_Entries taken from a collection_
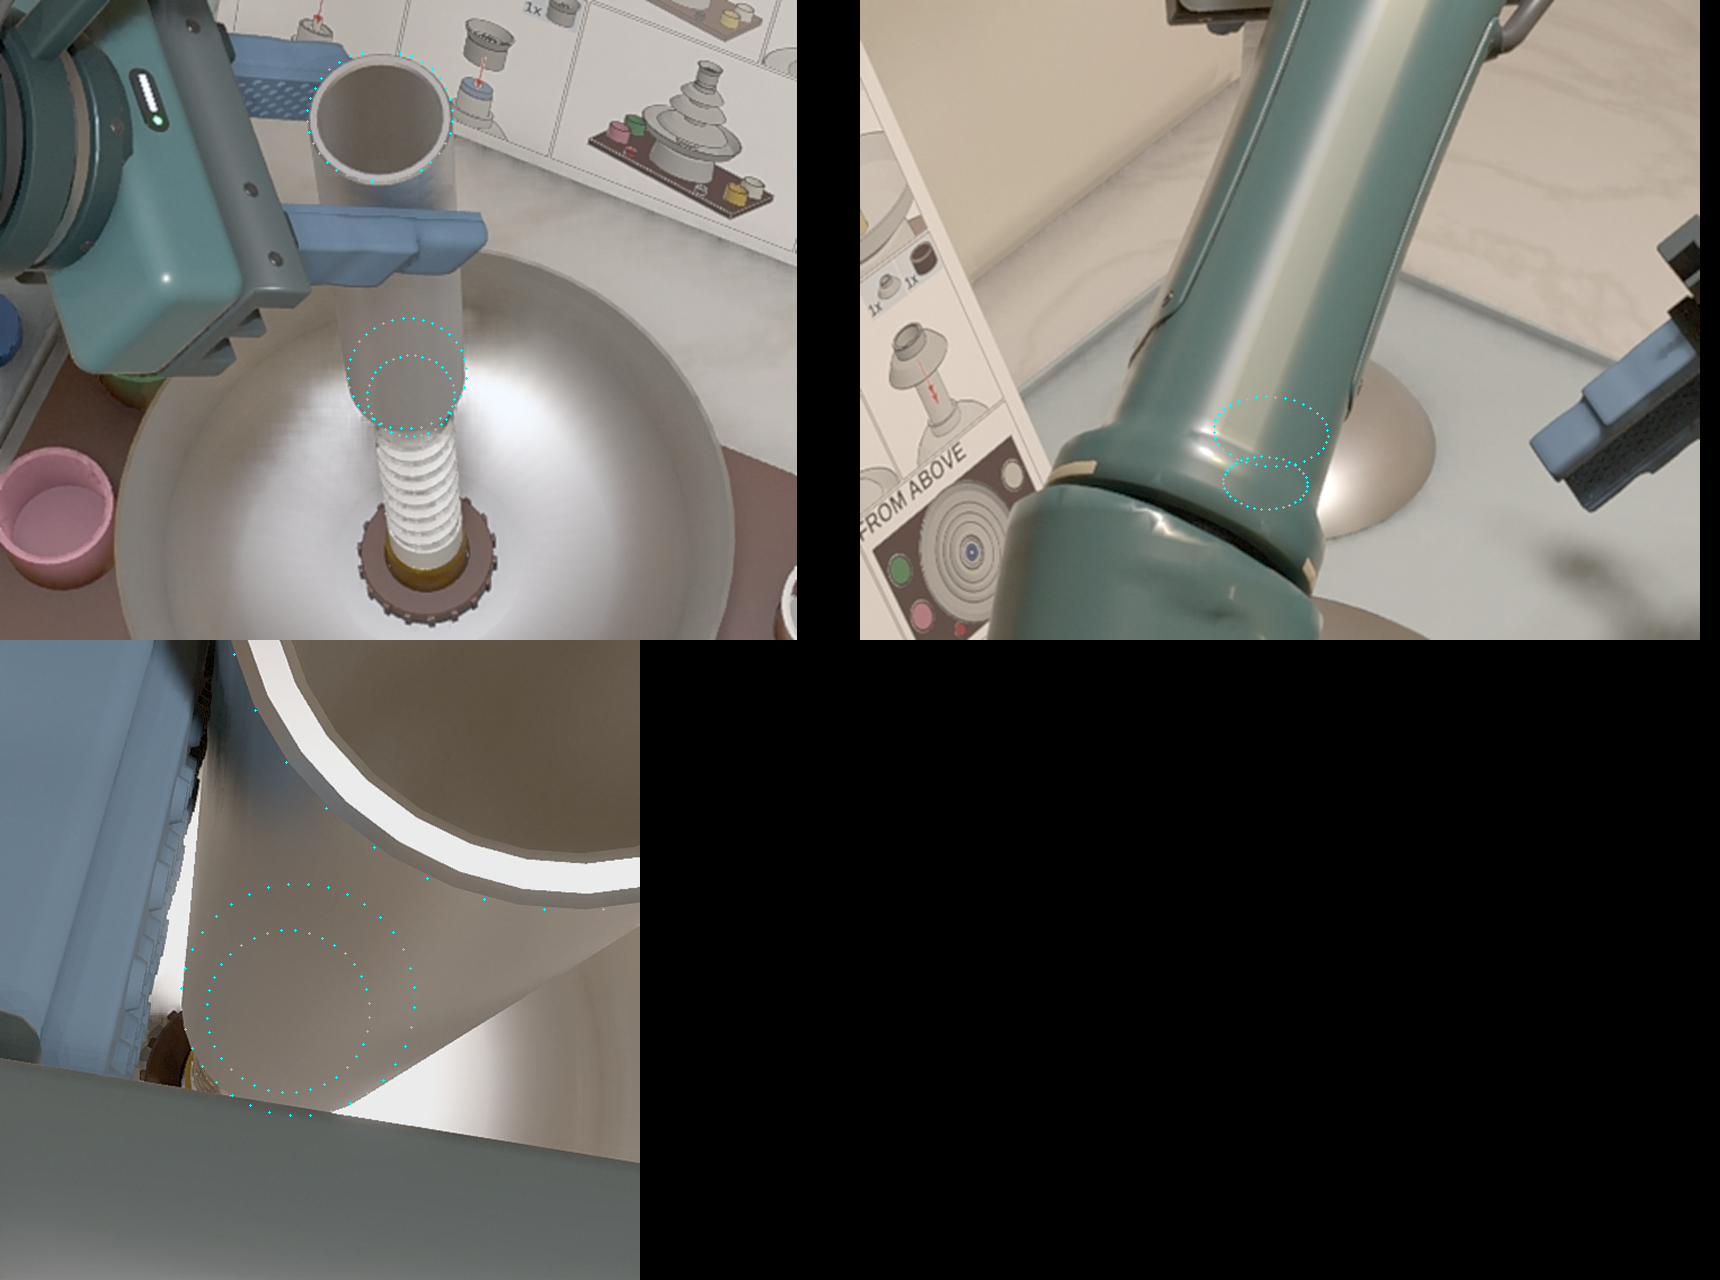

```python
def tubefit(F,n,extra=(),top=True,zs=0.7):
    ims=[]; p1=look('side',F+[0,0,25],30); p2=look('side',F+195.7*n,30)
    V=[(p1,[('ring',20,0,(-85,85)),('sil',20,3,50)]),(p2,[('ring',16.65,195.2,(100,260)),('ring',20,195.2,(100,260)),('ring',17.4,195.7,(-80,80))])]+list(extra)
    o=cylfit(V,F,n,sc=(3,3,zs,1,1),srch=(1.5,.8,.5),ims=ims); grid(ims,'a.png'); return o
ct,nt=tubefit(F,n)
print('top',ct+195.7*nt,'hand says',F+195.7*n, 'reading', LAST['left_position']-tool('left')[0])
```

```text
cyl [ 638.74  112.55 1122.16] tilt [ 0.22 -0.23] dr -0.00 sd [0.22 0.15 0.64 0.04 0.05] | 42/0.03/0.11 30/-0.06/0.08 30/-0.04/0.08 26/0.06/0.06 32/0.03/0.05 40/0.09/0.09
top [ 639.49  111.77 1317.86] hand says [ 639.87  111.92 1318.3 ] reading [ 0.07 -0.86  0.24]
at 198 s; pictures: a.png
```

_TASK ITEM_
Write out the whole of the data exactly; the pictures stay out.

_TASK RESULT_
```python
def tubefit(F,n,extra=(),top=True,zs=0.7):
    ims=[]; p1=look('side',F+[0,0,25],30); p2=look('side',F+195.7*n,30)
    V=[(p1,[('ring',20,0,(-85,85)),('sil',20,3,50)]),(p2,[('ring',16.65,195.2,(100,260)),('ring',20,195.2,(100,260)),('ring',17.4,195.7,(-80,80))])]+list(extra)
    o=cylfit(V,F,n,sc=(3,3,zs,1,1),srch=(1.5,.8,.5),ims=ims); grid(ims,'a.png'); return o
ct,nt=tubefit(F,n)
print('top',ct+195.7*nt,'hand says',F+195.7*n, 'reading', LAST['left_position']-tool('left')[0])
```

```text
cyl [ 638.74  112.55 1122.16] tilt [ 0.22 -0.23] dr -0.00 sd [0.22 0.15 0.64 0.04 0.05] | 42/0.03/0.11 30/-0.06/0.08 30/-0.04/0.08 26/0.06/0.06 32/0.03/0.05 40/0.09/0.09
top [ 639.49  111.77 1317.86] hand says [ 639.87  111.92 1318.3 ] reading [ 0.07 -0.86  0.24]
at 198 s; pictures: a.png
```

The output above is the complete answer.